The aim of this project is to establish modeling and conceptual frameworks to identify enhanced release of carbon from permafrost catchments due to climate change and landscape disturbance
Arctic soils store vast amounts of carbon that can thaw and drive climate feedback loops, producing CO2 and CH4, as global temperatures rise (1). Inland freshwater (lakes, rivers, streams and ponds) are considered hotspots for greenhouse gas (GHG) emissions in the Arctic. The Arctic is covered by up to 50% open water in places, and initial field campaigns show that GHG concentrations in these waters can be substantially higher than other major inland freshwater ecosystems (e.g. the Amazon and Congo river systems). This indicates that inland waters are a key aspect of the Arctic carbon budget.

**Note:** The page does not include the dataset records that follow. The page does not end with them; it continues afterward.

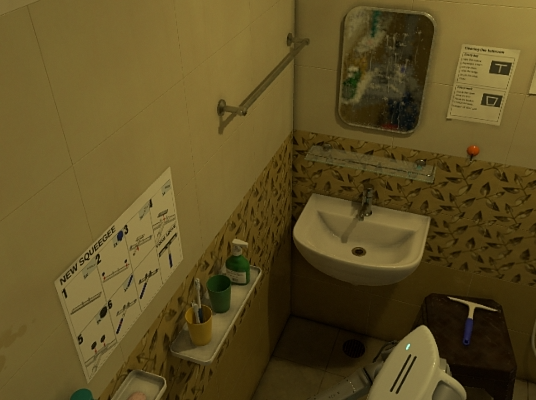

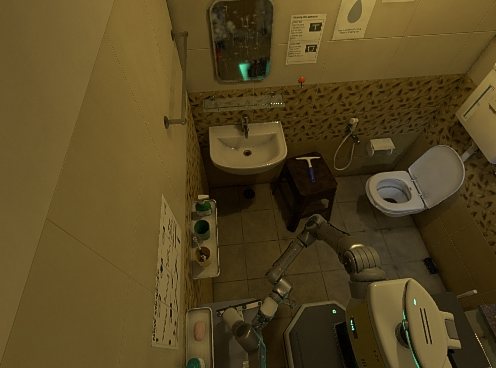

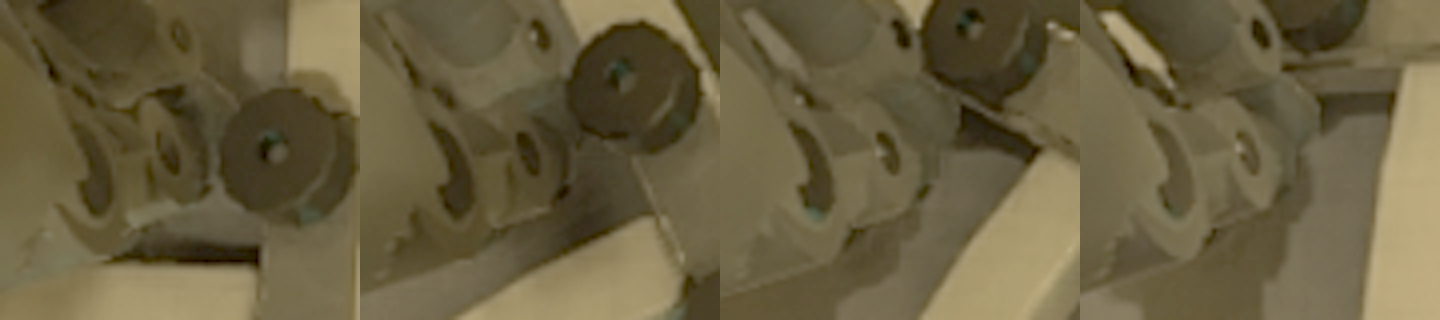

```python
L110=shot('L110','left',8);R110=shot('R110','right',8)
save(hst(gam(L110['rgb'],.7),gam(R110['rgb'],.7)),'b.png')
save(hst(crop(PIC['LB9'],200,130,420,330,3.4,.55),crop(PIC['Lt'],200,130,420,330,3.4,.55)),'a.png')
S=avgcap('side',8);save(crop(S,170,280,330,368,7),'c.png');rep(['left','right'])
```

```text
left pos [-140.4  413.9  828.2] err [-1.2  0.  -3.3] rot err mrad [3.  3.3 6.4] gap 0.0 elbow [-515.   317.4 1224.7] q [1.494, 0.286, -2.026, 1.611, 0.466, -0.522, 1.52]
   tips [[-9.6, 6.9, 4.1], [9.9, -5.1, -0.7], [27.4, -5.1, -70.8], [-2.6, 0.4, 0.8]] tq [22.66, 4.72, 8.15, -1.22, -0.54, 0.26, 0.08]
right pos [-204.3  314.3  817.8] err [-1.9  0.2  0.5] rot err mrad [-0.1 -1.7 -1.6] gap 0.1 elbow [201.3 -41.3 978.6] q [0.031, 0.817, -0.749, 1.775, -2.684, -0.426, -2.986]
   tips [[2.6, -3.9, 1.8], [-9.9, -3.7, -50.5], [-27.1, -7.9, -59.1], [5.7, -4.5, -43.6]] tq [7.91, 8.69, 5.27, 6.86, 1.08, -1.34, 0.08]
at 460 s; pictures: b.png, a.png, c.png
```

Detecting the release of ancient carbon that was previously stored in permafrost soils for hundreds or even thousands of years into inland waters remains a significant technical challenge (2). Understanding the dynamics of this ancient carbon is critical to predicting climate change because of the magnitude of these GHG fluxes, and the potential significance of the Arctic carbon pool as a climate feedback.

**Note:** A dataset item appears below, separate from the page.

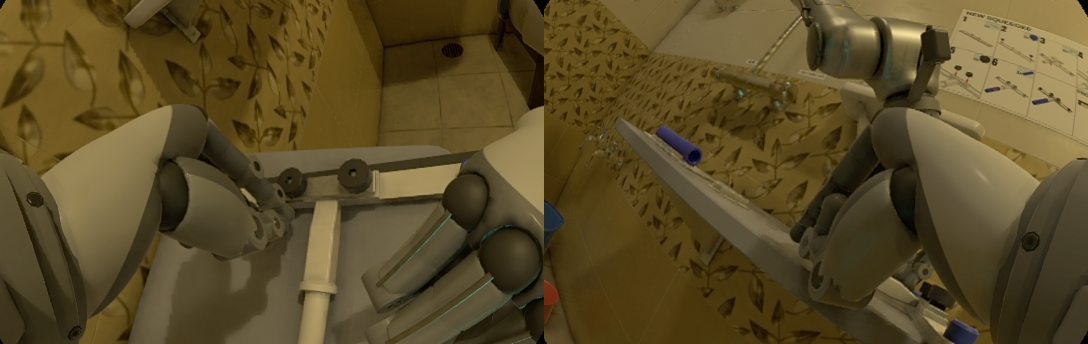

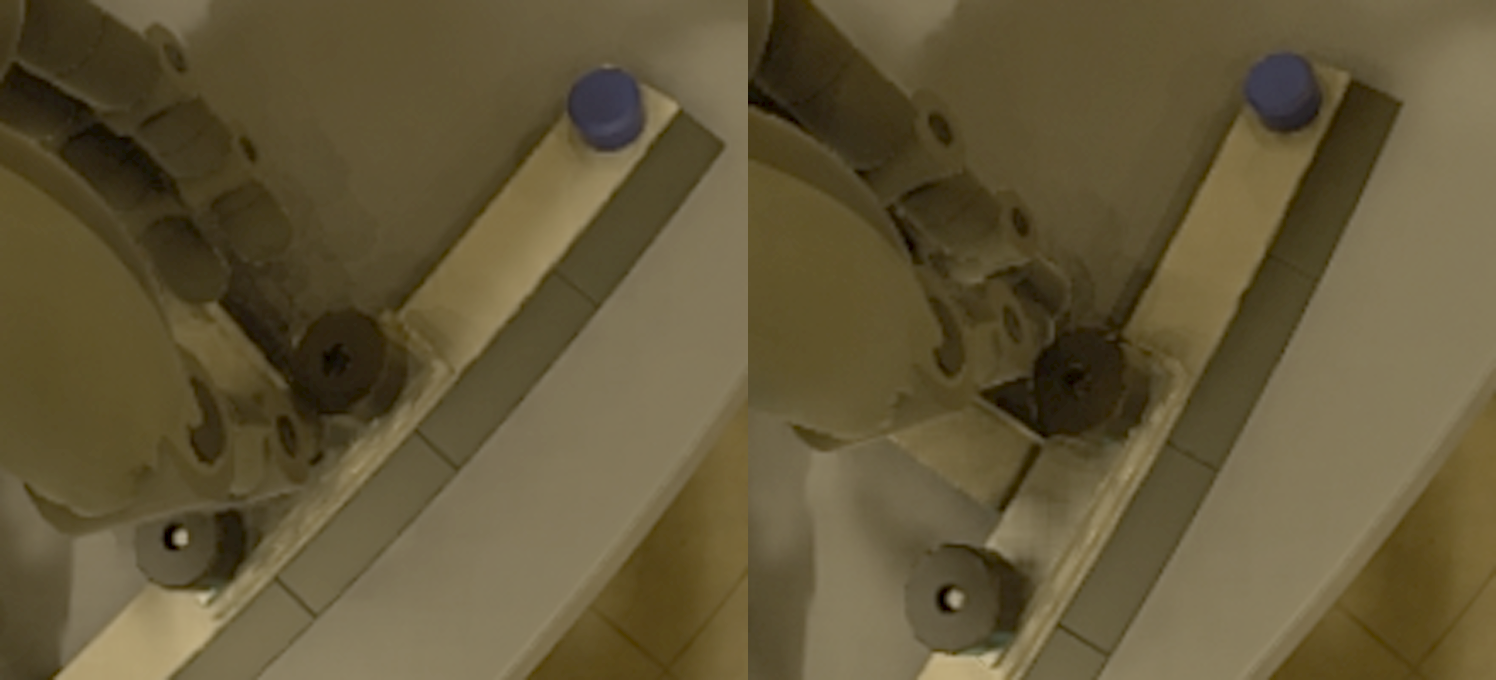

Recent work by the supervisory team has found that simply identifying ancient carbon in aquatic ecosystems does not necessarily constitute a positive climate feedback (3). The candidate will explore the age of carbon in Arctic inland waters and develop a modelling and conceptual framework to determine whether ancient aquatic carbon fluxes are significant at local, regional and global scales. This project will provide critical benchmark observations for quantifying Arctic inland water GHG emissions, the contribution of permafrost thaw to these emissions, and their importance to the global carbon cycle.
(1) Establish modeling and conceptual frameworks to identify enhanced release of ancient carbon from permafrost catchments due to climate change and landscape disturbance.

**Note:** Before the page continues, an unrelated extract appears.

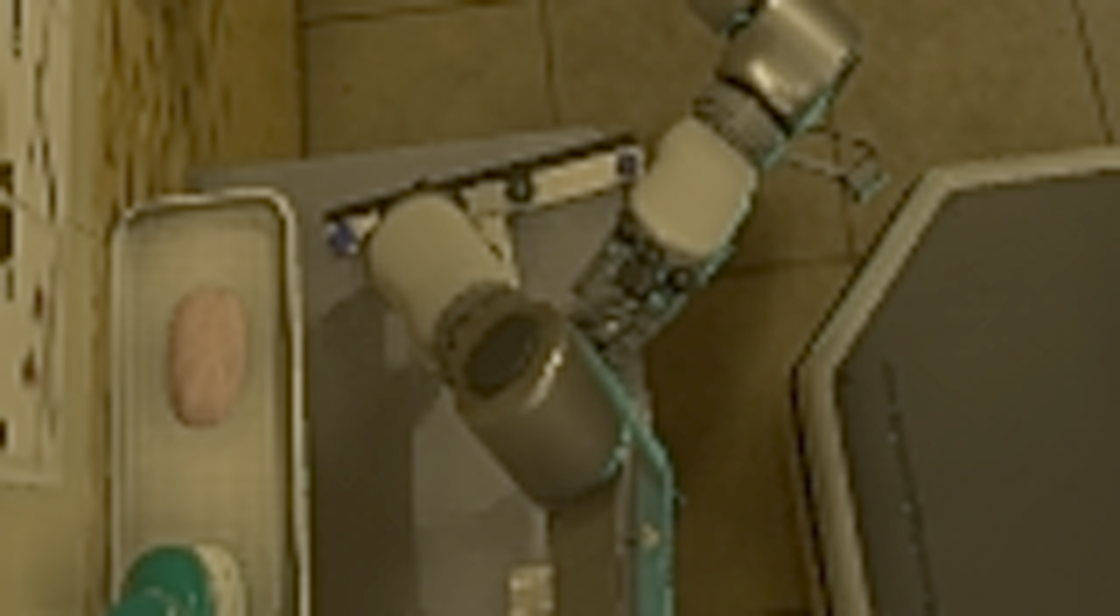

(2) Determine how release of ancient carbon can vary through time and space in Arctic inland waters.
The project will involve fieldwork in the Siberian Arctic at the Kytalyk research station in conjunction with a larger project led by the Free University Amsterdam. The candidate will also have opportunities to work in the Canadian, Alaskan and European Arctic.
The candidate will combine new and existing data on permafrost aquatic radiocarbon (14C) measurements, in which the supervisory team are leading experts (3, 4). The candidate will develop a framework to compare the age of aquatic carbon export with expected exports based on soil, climate and vegetation characteristics of Arctic catchments.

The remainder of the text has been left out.